Mr. Boehler said during his first assignment, while on a controlled approach, he and his student were involved in a mid-air collision after another student flew in front of them. While Lt Boehler and his student ejected, unfortunately the other two were killed.
Flight safety has come a long way since his time, said Mr. Boehler.

Of the 31 Laughlin streets named after individuals, 16 are for individuals killed during training flights in the mid-1950s.

"People tend to forget that many of the warning, notes and cautions in our checklists are the results of someone's mistakes, and in the business of flying airplanes, those mistakes are often times fatal," said Col. Dan Laro Clark, 47th Flying Training Wing vice commander, who met with Mr. Boehler during his visit.

After departing Laughlin in the late 1960s, Mr. Boehler would continue making a mark on the mission here with his post-Air Force career as a test pilot with Mitsubishi Aircraft International.

Mr.
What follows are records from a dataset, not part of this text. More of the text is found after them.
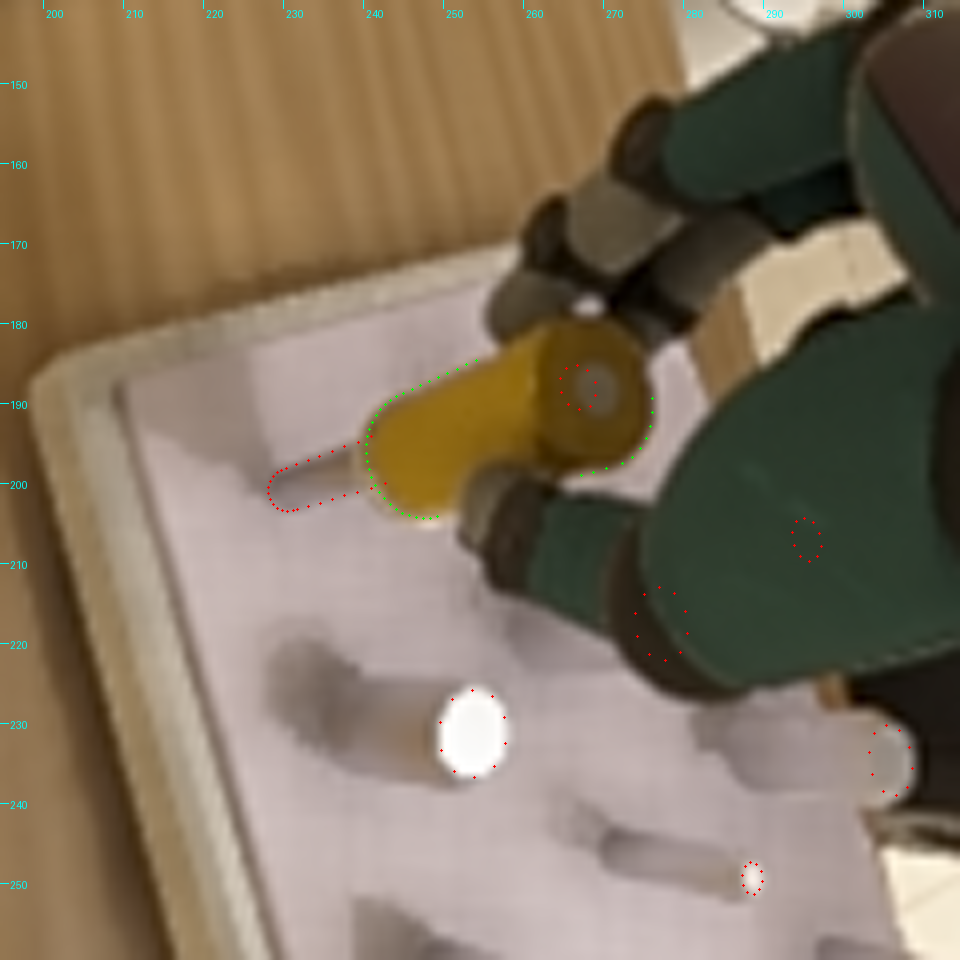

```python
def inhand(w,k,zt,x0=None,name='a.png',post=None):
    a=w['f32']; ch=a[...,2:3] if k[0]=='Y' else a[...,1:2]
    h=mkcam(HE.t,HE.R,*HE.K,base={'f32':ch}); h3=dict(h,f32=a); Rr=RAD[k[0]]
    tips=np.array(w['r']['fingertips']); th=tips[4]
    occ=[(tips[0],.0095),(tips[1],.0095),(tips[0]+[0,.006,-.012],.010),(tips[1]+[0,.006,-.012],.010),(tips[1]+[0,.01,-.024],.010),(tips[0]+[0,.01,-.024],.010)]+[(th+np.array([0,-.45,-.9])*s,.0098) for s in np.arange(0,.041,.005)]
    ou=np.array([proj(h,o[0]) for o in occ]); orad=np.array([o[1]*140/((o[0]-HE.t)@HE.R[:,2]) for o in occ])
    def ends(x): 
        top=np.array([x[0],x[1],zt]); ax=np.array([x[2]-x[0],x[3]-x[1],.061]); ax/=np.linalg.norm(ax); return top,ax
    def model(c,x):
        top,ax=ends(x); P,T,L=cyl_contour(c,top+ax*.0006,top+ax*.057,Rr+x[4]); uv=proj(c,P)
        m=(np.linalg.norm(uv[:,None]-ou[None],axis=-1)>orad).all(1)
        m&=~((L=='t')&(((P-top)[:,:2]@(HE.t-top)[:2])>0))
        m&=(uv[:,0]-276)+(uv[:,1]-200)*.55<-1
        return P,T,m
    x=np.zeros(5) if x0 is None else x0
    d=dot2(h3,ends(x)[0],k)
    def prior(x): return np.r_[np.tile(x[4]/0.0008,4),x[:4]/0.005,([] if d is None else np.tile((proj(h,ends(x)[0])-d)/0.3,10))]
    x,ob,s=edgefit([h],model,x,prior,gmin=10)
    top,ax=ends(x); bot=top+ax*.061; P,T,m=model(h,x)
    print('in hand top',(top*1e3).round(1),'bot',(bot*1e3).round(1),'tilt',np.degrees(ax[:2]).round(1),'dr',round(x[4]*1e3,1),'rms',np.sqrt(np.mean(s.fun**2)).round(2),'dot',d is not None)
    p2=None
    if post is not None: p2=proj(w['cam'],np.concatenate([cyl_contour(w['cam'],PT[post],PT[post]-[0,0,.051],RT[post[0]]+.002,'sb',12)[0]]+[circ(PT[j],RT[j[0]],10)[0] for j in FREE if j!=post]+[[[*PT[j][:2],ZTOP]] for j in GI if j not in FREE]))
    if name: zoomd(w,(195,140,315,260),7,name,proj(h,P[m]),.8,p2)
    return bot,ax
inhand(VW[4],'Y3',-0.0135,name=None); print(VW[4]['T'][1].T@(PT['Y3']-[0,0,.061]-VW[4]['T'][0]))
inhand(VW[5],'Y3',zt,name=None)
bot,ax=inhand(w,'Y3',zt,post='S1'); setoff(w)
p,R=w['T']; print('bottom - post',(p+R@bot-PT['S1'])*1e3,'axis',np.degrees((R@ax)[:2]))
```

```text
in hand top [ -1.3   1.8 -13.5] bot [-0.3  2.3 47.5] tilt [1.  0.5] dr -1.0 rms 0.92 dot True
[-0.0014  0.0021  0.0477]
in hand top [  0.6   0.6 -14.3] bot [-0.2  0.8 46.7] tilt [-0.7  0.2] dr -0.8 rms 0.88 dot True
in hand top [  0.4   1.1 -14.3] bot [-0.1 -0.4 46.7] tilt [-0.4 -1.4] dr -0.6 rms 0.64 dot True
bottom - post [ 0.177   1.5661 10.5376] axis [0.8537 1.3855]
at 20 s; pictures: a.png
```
Boehler performed flight testing and certification on the MU-300. Beech Aircraft bought the MU-300 design and marketed it to the Air Force as the T-1A Jayhawk.

Mr. Boehler got to see his test pilot link to present day Laughlin first-hand when Capt. John Duke, 86th Flying Training Squadron, gave him a tour of the squadron that trains future airlift and tanker pilots in the T-1.

Mr. Boehler has had many positive impacts on Laughlin and the Air Force, and his recent contribution of items will continue to be a visible reminder of those who have helped clear the path for today's aviators.